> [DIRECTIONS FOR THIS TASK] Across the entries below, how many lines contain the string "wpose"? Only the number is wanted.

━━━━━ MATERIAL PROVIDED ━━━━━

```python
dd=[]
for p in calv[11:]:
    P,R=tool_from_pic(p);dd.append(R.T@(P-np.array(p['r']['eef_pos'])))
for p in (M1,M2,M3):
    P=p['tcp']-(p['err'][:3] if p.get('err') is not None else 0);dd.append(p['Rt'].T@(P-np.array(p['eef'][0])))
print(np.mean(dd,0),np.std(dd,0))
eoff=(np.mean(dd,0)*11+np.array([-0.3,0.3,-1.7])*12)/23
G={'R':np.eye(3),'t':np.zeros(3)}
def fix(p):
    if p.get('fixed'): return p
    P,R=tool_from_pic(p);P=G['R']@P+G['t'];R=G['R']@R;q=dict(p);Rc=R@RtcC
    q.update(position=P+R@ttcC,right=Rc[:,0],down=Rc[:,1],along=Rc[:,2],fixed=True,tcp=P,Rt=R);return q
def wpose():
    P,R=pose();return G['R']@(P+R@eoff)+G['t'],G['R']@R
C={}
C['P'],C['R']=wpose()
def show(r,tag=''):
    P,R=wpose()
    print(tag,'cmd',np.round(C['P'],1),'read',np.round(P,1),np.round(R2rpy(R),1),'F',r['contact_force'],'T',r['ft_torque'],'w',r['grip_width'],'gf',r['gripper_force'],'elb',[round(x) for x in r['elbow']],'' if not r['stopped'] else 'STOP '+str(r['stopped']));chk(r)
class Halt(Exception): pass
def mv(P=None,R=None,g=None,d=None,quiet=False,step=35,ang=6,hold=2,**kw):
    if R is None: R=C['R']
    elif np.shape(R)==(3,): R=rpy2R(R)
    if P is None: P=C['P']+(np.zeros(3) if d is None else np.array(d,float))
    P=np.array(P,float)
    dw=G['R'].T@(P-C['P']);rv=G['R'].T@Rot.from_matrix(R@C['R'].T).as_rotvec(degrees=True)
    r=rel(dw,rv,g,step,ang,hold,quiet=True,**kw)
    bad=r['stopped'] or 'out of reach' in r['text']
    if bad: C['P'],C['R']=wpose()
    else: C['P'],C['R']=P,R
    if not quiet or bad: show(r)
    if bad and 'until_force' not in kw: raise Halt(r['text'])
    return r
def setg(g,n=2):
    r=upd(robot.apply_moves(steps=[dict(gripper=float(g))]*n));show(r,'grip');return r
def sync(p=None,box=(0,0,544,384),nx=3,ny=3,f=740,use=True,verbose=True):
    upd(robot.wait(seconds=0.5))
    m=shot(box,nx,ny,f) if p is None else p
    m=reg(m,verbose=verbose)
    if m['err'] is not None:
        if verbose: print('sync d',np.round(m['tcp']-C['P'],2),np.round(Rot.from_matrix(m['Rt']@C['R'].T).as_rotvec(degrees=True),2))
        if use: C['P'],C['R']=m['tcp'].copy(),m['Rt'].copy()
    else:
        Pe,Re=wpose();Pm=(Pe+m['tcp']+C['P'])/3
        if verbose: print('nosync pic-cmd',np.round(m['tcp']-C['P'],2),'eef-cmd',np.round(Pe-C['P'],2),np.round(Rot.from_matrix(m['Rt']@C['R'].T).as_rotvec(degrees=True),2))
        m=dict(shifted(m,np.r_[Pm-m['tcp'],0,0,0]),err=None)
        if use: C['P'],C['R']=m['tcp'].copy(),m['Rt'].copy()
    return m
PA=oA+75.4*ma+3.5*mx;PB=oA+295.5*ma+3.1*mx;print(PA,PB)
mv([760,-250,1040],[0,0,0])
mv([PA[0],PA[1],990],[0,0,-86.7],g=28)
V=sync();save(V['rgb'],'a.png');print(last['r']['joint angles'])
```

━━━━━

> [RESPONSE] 5